Future education will fully consider the personality and development of each student. With the effective and wise use of AI technology we can surpass the personalized and small-scale education of the agricultural society, we can surpass the non-personalized and large-scale education of the industrialized society, and we can then establish a personalized but large-scaled educational system (p., v Shaping Future Schools with Digital Technology)
- Faster formative feedback to guide the learner and more time for teachers to give learners quality feedback from higher-level thinking tasks.
Knowledge and skills delivery will be dramatically supplemented by artificial intelligence while other aspects of educating and cultivating become more and more important. New technology will save teachers’ time and help them care more for the students’ soul, spirit, and happiness since there would be time for them to have further communication with students, to inspire students for more motivation and interest to do more creative and innovative learning. Future education will enter the era of co-working between teachers and artificial intelligence. (p. vi, Shaping Future Schools with Digital Technology)
Now I have to say that I agree with most of what we argued, but I do believe that some of these basic skills are foundational to higher level, complex problem-solving.
- Spelling affects marketing and quality of work. Without it we lose our language code.
“That advice reflected a societal approbation of the ability to spell—which at the time could be defined as the capacity to write words that conform to the orthography of a given language—that had been pervasive since at least the 16th century and grew in importance with the rise of the printing press and printed books” (Spelling, (2021), Pan, S.C., Rickard, T.C. & Bjork, R.A.)
- Cursive writing is linked to motor skills, memory, comprehension, and other improved brain functions.

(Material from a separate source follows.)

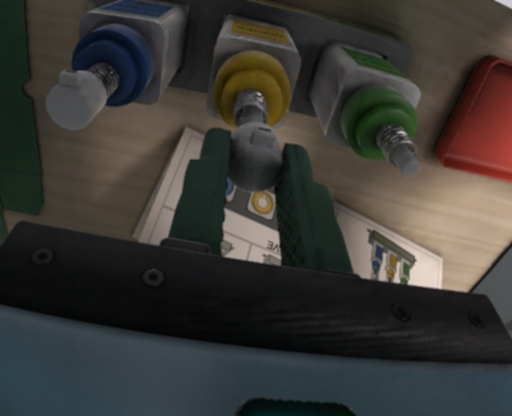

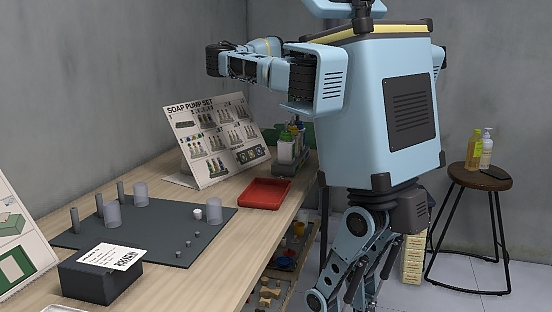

“there’s plenty of evidence of cognitive and academic benefits. Brain scans reveal neural circuitry lighting up when young children first print letters and then read them. The same effect is not apparent when the letters are typed or traced” (Cursive Writing: Berger, T. (2017, March 10))
- Students cannot complete higher-level problem solving in mathematics without basic skills.

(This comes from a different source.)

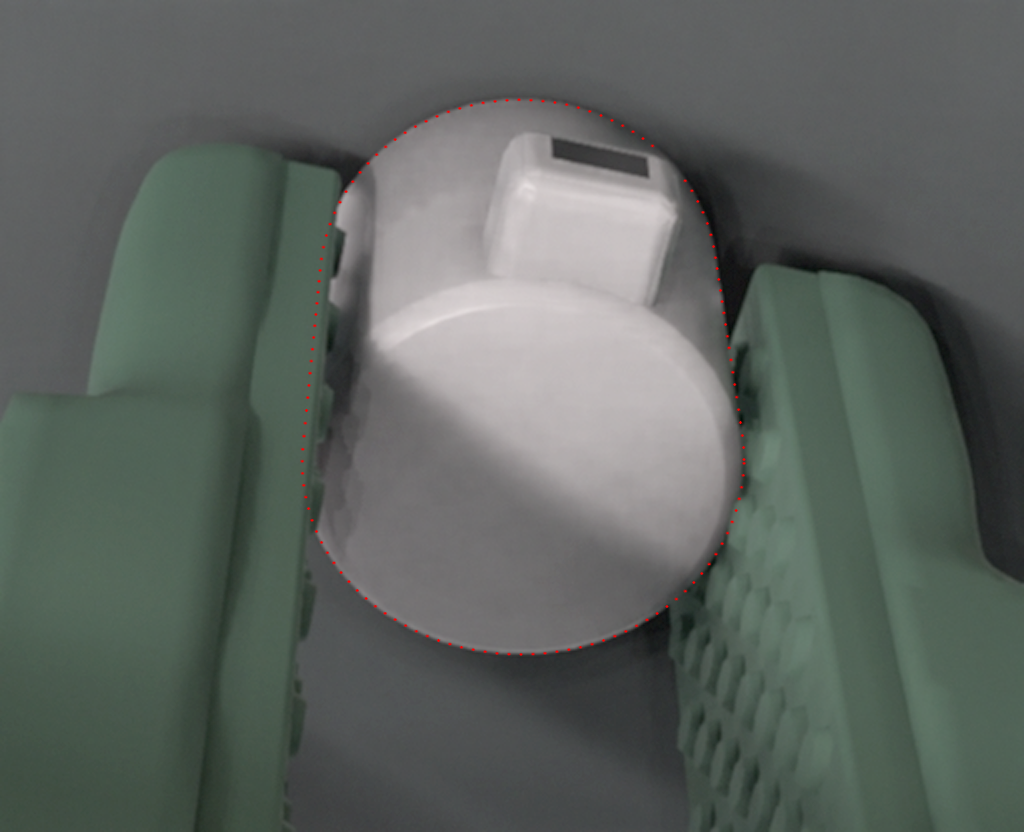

“students do not know their fractions, cannot do long division or basic subtraction and borrowing operations. The bottom line: “Students don’t have the skills at hand to engage in problem-solving and higher-level math.” (Mental Math and Computation Skills: Bennett, P. (2021, June 6))
I agree that some of these skills are valuable, but also that technology has an increasing role in our daily skills. Overall, technology isn’t quite ready to overthrow these skills.

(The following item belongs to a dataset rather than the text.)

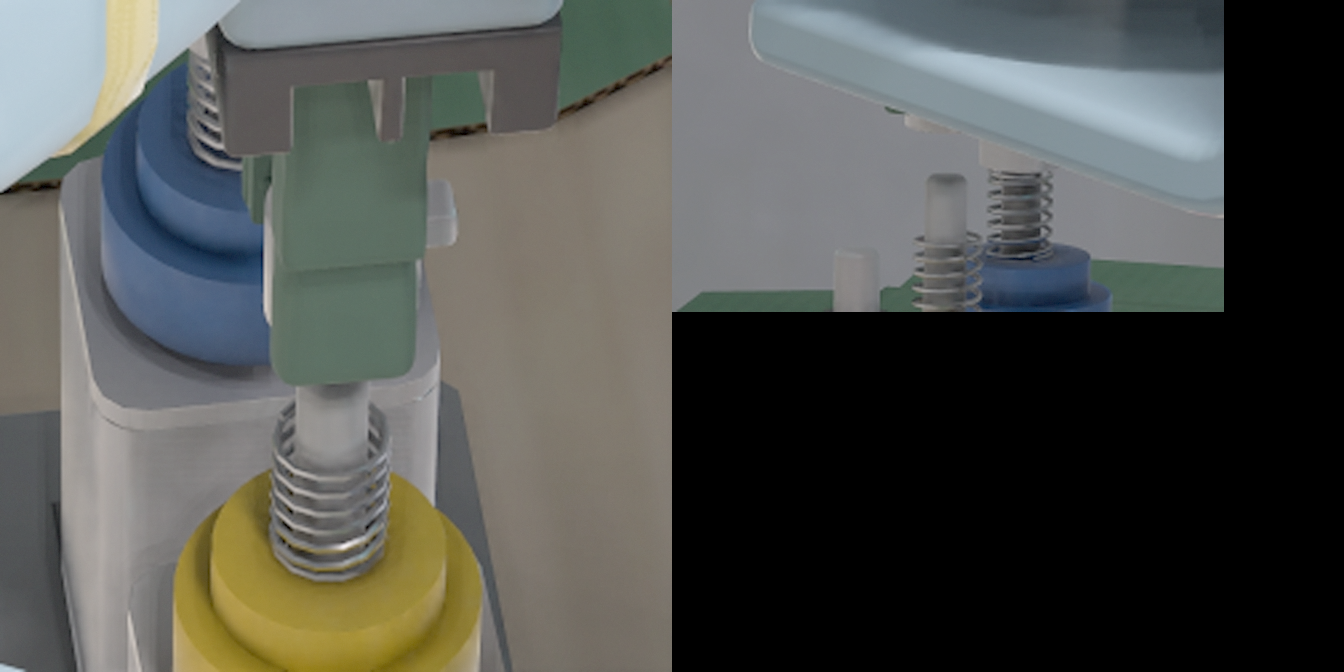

Debate 4: Educators have a responsibility to use technology and social media to promote social justice
Whew, we had two heated debate topics this week! Let’s get into the team’s arguments.
- Teachers shouldn’t be neutral about social justice issues and we have a responsibility to use our privilege to speak up against discrimination.
“for us to say our role is to be neutral is to operate from a place of privilege. Not privilege as in wealth — that’s just one of many types of privilege, and one that most educators don’t have. Our place of privilege is choosing not to pay attention to these stories or take a position on them because we are not personally impacted” (Angela Watson’s Truth For Teachers: Some Things a Teacher Shouldn’t be Neutral About (September 1, 2019))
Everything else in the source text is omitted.